O dia estava chuvoso e nublado, pelo menos deve que é assim que se fala. Foi isso que uma moça dentro e uma coisa quadrada e fina na sala da casa de titia falou. Que o dia estaria chuvoso e nublado.
Eu não sabia onde estava, era bem diferente dos lugares que já estive antes. Era tudo mal iluminado, tinham muitas coisas tapando o pouco do brilho de sol que tinha. Eu já tinha visto alguma coisa parecida com isso na caixinha que tem na sala da casa da titia. Acho que estava vendo o que chamam de desenho animado. Eu estava em uma floresta.
Depois que ela nos largou no chão e me devolveu a bolsa, fechou a porta do carro, entrou no banco do motorista e foi embora. Ficamos sozinhos na escuridão da grande floresta. Tínhamos sido abandonados pela única pessoa que tínhamos alem de mamãe, agora morta. Titia Blake.
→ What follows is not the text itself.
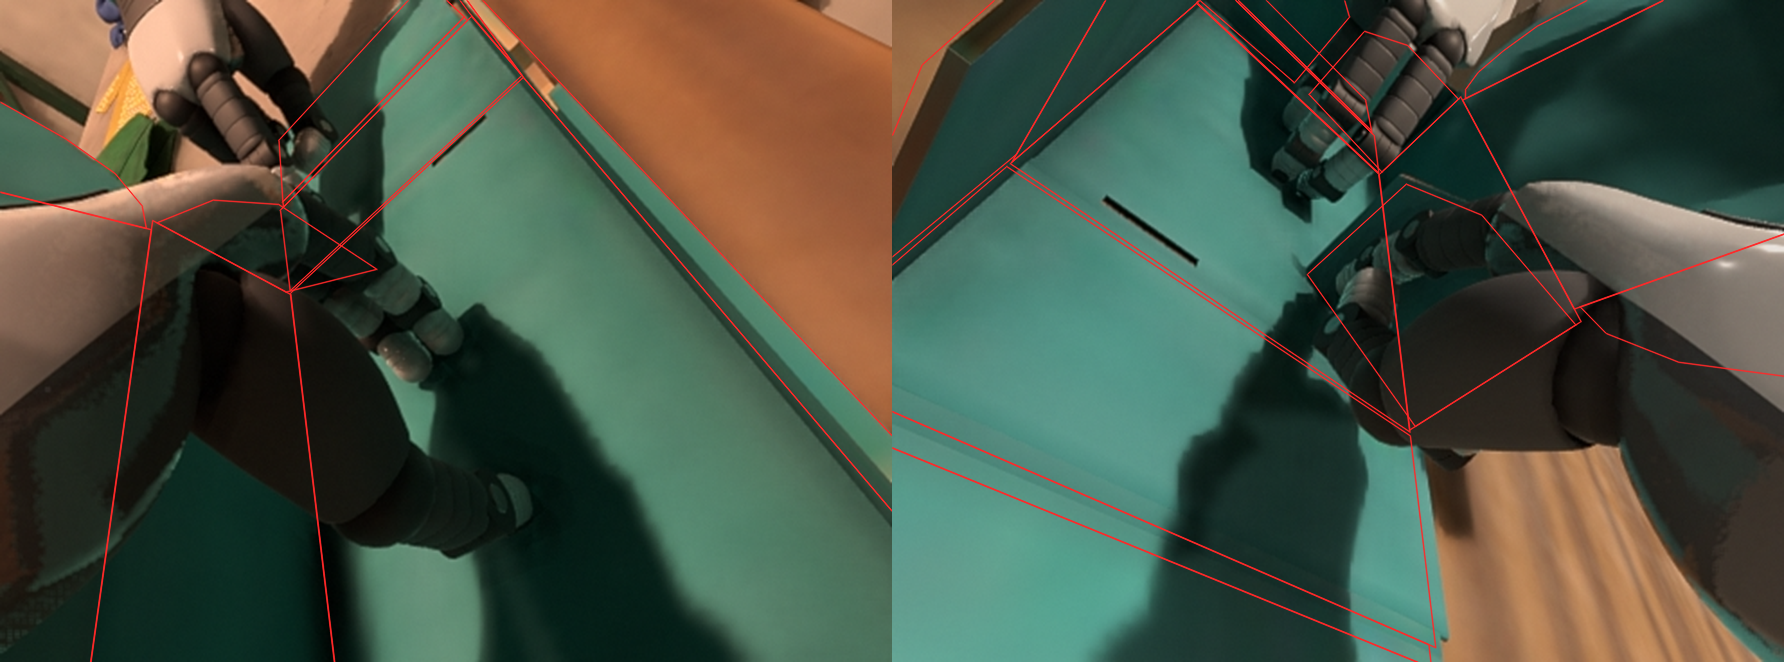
Eu sabia que ela não gostava de nós. Nos culpava pela morte de mamãe, e por alguma coisa que meu pai é. Nunca o vi, nem quero. Pelo que minha titia disse, ele é muito mau mesmo. Mesmo assim gosto de titia. A única vez em que ela foi realmente ela, uma moça boa, bonita e amorosa comigo, ela me pegou no colo e tentava me consolar, depois de ter tido o que se chama pesadelo. Ela é realmente "muito boa". Não a culpo, nem nunca poderia. Nós matamos a sua única família.
Ficamos muito tempo lá, perdidos no meio da floresta. Sozinhos. Nós engatinhamos um para o outro e dormimos aconchegados. Eu e meu gêmeo. Juntos e sós, na escuridão, com medo. Os barulhos me davam medo. A solidão me dava medo. Pelo menos acho que é assim que esse sentimento se chama. Pelo que me lembro das histórias que mamãe contava e das coisas que nos ensinava enquanto estávamos dentro dela, é assim mesmo que se chama. Minha mamãe. Tão boa. Ela parecia ser boa de aparência. Se chama algo como bonita. Sim, bonita. Ela era boa e bonita. Agora morta.
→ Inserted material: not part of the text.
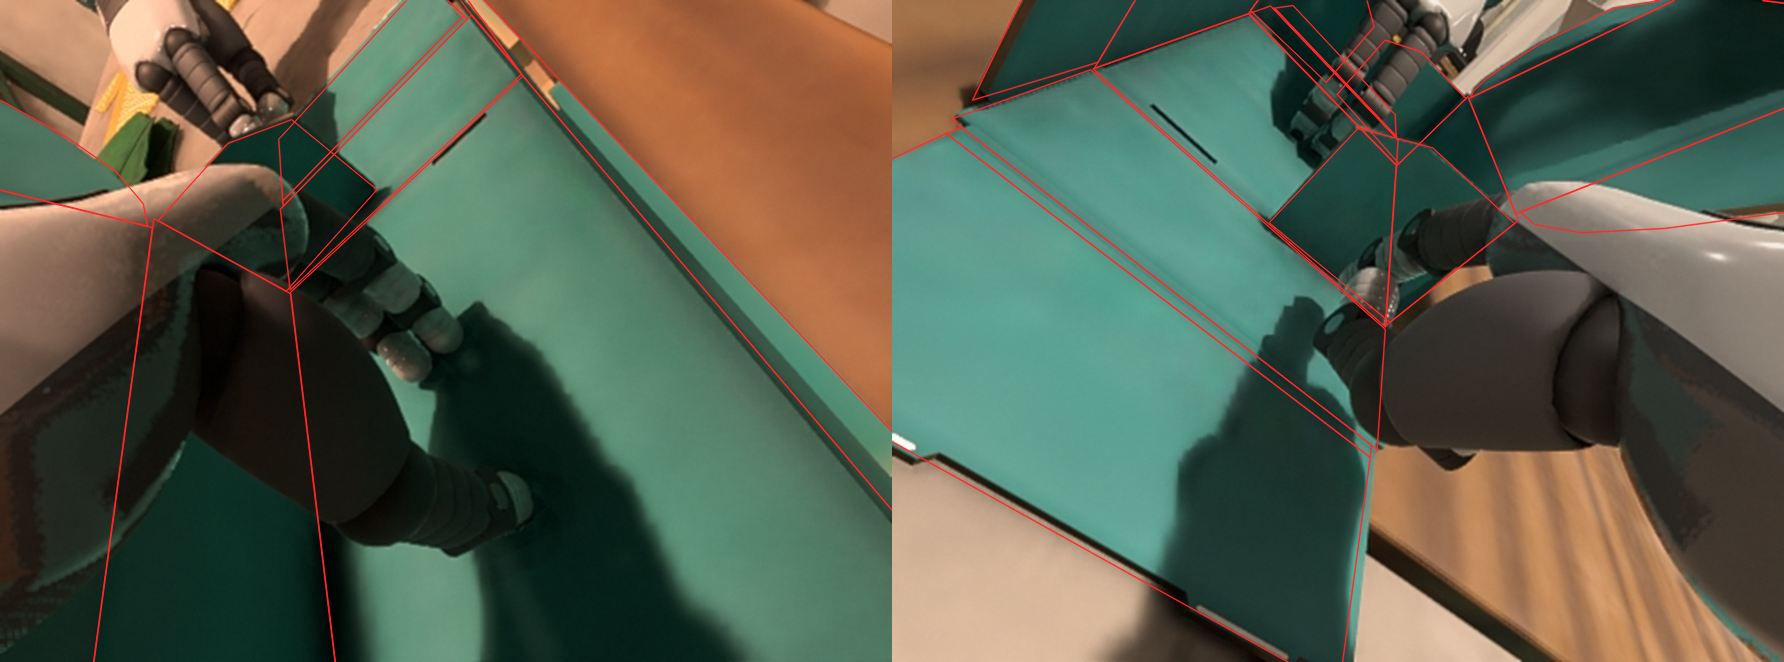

Já deve fazer bastante tempo desde que estamos aqui sozinhos. Eu estou sem forças, minha garganta dói muito. Assim como meu gêmeo, eu choramingo. Preciso muito de sangue, sinto que vou explodir igual a uma bomba, daquelas que vi na caixa da sala de titia. Na TV.
Não sei como vamos sair daqui. Não se um dia vamos sair daqui, pelo menos com vida, eu não sei. Estou ficando muito fraca e sonolenta demais. Isso não é normal. Minha sede é terrível. A última coisa que me lembro era de ter visto um vislumbre de uma mulher ainda mais bonita que mamãe.